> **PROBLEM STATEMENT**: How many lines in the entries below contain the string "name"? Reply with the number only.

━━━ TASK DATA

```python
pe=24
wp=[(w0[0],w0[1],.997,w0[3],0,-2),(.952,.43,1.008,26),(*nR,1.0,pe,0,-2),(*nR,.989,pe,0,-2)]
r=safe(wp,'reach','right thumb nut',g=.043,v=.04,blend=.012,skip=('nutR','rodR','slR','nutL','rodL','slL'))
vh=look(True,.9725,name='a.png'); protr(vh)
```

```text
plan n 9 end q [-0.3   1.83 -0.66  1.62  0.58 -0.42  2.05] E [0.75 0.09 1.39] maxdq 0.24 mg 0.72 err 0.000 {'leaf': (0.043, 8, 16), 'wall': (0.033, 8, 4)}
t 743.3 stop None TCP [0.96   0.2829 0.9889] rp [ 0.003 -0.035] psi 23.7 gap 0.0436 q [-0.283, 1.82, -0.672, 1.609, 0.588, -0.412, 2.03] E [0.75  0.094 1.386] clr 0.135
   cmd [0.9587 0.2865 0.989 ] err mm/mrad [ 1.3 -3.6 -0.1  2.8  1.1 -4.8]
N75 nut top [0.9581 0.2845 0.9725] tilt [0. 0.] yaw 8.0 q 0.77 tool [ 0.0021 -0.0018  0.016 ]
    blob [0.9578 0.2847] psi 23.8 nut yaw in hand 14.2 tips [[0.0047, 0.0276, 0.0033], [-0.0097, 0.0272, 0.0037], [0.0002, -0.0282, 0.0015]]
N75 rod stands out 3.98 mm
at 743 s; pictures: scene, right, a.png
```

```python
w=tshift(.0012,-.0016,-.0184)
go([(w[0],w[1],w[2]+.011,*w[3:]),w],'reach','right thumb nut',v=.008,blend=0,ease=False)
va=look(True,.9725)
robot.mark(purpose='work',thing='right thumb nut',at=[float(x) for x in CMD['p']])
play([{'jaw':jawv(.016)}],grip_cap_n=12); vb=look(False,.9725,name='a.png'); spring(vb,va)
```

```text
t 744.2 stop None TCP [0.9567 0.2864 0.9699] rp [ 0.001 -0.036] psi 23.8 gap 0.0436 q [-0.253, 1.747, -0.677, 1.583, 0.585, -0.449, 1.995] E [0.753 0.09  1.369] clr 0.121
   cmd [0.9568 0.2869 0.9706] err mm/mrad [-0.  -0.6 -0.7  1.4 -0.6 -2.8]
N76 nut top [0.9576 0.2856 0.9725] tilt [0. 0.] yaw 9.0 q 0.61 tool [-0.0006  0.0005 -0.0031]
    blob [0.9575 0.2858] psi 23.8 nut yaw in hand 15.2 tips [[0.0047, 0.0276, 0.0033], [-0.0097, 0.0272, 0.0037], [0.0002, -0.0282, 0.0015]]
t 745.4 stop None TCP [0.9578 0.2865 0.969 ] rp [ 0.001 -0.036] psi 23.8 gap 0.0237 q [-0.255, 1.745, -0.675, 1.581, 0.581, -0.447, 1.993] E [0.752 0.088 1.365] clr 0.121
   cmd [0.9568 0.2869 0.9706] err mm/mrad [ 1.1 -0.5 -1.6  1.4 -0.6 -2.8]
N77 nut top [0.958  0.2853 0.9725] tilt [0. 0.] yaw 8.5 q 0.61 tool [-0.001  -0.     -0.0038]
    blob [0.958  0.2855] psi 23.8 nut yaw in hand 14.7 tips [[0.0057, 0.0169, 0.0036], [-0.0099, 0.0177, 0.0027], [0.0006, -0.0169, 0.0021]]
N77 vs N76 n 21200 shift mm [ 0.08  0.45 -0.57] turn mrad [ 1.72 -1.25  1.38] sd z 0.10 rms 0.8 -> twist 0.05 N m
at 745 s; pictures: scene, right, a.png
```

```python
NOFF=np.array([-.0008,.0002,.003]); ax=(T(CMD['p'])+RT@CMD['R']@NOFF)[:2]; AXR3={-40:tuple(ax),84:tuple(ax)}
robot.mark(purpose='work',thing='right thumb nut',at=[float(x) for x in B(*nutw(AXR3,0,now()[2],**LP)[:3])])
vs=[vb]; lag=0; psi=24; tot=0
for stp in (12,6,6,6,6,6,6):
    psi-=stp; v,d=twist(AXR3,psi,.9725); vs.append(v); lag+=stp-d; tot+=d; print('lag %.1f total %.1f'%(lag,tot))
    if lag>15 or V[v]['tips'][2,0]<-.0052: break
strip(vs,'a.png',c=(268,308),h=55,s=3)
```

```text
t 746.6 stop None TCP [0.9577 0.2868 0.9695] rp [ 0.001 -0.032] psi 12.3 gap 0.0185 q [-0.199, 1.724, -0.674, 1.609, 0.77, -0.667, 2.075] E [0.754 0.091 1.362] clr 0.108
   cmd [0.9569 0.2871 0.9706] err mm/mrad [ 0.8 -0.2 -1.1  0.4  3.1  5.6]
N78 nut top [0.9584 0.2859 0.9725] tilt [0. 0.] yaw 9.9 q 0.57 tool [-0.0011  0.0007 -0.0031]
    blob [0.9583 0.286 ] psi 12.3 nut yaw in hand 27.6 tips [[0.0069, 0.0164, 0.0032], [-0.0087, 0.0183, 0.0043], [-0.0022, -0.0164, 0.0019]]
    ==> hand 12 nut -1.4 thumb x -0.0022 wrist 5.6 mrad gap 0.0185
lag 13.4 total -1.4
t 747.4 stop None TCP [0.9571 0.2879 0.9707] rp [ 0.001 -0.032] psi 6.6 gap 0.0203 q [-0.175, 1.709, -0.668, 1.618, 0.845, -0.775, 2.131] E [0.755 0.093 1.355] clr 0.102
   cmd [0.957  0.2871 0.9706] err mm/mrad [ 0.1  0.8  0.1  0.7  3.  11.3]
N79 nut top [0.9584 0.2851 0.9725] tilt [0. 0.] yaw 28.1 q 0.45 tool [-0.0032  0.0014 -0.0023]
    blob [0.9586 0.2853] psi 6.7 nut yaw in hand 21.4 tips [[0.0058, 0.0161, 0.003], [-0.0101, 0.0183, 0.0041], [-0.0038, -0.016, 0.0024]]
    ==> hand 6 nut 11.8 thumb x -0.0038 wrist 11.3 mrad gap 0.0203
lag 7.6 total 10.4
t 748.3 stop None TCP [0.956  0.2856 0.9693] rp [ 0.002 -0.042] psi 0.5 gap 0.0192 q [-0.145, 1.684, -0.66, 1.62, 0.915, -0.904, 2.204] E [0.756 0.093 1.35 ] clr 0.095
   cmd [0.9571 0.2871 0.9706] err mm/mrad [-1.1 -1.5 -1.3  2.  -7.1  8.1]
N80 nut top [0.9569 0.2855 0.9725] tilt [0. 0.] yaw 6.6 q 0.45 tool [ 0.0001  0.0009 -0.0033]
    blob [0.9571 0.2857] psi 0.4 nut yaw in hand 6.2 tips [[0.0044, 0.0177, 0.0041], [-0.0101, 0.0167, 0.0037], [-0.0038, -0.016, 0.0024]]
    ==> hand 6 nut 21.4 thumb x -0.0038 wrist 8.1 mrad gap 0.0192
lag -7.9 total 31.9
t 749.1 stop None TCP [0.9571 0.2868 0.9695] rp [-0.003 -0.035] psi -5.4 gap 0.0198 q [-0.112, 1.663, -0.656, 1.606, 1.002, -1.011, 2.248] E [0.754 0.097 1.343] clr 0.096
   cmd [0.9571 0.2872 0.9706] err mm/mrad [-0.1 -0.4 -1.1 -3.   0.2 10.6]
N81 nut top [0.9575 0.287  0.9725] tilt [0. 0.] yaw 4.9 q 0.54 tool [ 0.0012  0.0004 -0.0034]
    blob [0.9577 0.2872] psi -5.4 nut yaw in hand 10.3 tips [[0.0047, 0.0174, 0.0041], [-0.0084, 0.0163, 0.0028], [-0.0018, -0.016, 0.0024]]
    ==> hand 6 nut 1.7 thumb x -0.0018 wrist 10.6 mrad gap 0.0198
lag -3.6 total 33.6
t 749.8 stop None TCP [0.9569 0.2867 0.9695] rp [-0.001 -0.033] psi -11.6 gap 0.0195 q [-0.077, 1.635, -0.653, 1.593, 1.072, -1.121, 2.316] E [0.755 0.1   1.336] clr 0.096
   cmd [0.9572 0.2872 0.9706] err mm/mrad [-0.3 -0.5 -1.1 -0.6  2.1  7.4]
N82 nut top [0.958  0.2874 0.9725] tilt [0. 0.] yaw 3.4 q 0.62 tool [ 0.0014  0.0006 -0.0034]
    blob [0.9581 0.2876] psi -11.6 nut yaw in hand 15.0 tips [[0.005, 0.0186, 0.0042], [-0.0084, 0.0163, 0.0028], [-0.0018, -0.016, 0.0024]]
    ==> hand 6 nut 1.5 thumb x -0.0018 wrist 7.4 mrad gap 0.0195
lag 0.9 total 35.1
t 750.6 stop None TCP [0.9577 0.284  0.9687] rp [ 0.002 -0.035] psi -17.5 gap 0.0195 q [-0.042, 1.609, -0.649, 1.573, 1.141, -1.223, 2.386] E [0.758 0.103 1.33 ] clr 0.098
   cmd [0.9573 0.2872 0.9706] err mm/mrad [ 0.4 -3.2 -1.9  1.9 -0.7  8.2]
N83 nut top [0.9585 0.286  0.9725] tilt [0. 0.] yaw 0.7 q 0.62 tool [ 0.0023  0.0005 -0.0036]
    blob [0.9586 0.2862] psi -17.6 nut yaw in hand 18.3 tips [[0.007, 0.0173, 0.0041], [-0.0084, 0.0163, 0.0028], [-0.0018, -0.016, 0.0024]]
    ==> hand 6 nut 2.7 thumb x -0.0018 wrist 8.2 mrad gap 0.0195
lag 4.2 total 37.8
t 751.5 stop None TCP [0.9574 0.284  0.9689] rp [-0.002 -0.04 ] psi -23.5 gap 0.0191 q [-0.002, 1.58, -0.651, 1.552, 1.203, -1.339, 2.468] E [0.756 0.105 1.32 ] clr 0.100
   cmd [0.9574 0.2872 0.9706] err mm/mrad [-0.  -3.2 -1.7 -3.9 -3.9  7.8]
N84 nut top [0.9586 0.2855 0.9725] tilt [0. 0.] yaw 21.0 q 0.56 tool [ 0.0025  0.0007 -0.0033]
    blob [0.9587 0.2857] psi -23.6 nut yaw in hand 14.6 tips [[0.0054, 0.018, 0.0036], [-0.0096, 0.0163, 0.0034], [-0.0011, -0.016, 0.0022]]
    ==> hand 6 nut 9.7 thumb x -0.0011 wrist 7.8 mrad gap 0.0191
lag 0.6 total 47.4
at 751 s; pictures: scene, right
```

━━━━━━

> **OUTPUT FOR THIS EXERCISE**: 2